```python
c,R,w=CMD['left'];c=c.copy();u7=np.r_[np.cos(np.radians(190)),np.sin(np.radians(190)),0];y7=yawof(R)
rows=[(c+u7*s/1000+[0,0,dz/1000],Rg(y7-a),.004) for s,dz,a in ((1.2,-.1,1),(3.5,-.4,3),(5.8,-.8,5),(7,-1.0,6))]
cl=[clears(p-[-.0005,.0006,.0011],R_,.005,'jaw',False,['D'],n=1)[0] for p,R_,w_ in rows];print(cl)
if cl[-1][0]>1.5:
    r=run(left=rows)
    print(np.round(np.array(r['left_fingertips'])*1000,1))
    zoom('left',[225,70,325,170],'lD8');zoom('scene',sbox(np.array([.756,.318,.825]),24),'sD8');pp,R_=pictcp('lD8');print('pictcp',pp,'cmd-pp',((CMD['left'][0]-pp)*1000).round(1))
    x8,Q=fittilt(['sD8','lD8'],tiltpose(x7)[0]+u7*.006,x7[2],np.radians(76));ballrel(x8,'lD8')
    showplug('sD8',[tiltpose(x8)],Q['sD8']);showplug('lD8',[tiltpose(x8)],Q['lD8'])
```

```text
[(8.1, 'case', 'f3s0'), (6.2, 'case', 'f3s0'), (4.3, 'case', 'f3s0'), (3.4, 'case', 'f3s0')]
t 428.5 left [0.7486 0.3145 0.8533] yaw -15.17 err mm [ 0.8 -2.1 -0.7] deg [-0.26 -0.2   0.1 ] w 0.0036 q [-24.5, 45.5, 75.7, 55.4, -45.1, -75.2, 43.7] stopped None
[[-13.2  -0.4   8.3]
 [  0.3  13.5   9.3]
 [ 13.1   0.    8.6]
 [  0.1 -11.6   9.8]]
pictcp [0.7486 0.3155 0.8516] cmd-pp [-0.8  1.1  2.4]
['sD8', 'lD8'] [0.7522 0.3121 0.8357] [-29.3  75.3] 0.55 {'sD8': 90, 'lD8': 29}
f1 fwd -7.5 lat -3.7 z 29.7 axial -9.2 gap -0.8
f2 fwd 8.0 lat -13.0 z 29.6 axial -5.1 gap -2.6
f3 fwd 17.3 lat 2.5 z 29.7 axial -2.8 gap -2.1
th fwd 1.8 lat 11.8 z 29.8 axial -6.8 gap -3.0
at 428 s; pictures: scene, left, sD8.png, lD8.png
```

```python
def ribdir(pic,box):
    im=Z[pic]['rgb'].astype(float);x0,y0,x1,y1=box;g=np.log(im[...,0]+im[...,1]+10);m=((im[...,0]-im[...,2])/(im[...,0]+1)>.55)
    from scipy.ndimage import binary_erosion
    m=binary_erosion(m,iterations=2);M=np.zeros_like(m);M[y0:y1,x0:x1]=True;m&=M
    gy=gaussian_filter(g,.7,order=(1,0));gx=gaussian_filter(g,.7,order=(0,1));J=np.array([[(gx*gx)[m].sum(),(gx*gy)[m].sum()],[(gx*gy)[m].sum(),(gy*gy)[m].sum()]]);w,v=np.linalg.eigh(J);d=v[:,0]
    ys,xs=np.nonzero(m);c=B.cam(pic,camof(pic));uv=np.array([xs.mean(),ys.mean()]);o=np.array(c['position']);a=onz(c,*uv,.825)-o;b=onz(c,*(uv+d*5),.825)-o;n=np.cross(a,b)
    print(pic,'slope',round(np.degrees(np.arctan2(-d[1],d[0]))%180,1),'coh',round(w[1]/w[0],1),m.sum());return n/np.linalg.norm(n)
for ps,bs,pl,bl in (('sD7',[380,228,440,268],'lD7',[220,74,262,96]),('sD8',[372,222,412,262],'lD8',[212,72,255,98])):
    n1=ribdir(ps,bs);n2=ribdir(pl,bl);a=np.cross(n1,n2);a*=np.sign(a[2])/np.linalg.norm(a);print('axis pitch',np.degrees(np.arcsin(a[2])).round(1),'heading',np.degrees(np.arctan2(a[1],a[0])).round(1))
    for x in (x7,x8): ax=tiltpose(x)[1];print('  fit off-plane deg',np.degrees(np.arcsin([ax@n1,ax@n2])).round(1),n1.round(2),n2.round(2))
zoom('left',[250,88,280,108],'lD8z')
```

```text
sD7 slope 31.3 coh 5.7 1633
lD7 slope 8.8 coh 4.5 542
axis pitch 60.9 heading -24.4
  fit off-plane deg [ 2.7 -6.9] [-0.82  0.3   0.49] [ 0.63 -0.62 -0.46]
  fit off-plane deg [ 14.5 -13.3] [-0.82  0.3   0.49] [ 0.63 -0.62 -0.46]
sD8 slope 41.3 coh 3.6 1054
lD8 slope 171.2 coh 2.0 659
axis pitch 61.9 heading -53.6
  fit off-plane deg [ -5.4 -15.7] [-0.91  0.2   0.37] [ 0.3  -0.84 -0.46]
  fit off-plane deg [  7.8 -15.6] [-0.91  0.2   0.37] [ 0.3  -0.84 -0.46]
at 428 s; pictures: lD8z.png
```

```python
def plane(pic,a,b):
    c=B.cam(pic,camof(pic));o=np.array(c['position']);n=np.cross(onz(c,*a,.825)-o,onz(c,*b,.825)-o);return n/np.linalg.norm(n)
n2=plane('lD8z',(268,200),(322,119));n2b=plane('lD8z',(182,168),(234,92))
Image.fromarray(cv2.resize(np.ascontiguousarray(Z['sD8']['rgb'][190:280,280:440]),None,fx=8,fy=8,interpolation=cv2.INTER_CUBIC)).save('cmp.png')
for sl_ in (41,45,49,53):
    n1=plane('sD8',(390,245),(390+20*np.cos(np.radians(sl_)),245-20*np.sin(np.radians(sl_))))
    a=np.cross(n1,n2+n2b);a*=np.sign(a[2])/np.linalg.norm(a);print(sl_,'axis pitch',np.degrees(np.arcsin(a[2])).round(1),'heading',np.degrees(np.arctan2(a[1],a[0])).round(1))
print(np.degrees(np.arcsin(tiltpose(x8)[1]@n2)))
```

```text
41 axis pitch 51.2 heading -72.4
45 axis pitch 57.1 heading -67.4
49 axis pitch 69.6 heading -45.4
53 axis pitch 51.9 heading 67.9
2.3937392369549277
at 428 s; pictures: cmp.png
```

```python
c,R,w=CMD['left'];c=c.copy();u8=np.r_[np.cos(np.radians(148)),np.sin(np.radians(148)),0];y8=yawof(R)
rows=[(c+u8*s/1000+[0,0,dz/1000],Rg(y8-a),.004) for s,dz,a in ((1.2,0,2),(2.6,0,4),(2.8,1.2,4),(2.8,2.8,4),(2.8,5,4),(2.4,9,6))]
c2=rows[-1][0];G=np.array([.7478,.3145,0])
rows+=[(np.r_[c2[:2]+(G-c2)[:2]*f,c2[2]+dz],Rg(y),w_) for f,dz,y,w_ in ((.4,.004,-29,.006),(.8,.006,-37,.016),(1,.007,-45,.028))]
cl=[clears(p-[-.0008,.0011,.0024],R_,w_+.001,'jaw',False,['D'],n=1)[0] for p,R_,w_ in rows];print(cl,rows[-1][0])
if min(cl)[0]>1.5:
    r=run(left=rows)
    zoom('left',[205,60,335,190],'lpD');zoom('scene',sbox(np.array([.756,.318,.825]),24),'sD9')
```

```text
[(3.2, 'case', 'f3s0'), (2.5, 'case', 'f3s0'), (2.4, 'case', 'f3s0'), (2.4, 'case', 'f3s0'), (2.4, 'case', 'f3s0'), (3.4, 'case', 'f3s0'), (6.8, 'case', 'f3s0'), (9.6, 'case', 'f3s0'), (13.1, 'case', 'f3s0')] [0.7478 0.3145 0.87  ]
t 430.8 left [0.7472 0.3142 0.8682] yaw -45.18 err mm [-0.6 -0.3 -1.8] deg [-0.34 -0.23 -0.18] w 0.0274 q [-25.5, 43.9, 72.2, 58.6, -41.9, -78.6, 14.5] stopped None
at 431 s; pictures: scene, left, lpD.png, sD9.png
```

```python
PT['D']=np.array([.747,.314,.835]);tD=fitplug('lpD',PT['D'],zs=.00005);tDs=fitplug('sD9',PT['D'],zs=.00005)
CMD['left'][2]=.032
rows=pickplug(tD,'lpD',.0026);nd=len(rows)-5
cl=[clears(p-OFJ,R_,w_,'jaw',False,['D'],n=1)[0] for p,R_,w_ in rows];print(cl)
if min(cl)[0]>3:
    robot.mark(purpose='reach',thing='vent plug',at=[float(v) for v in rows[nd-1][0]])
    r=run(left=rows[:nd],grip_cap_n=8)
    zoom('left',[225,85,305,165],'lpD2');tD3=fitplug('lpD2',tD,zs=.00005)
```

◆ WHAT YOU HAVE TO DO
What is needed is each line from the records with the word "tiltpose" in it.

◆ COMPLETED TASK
    x8,Q=fittilt(['sD8','lD8'],tiltpose(x7)[0]+u7*.006,x7[2],np.radians(76));ballrel(x8,'lD8')
    showplug('sD8',[tiltpose(x8)],Q['sD8']);showplug('lD8',[tiltpose(x8)],Q['lD8'])
    for x in (x7,x8): ax=tiltpose(x)[1];print('  fit off-plane deg',np.degrees(np.arcsin([ax@n1,ax@n2])).round(1),n1.round(2),n2.round(2))
print(np.degrees(np.arcsin(tiltpose(x8)[1]@n2)))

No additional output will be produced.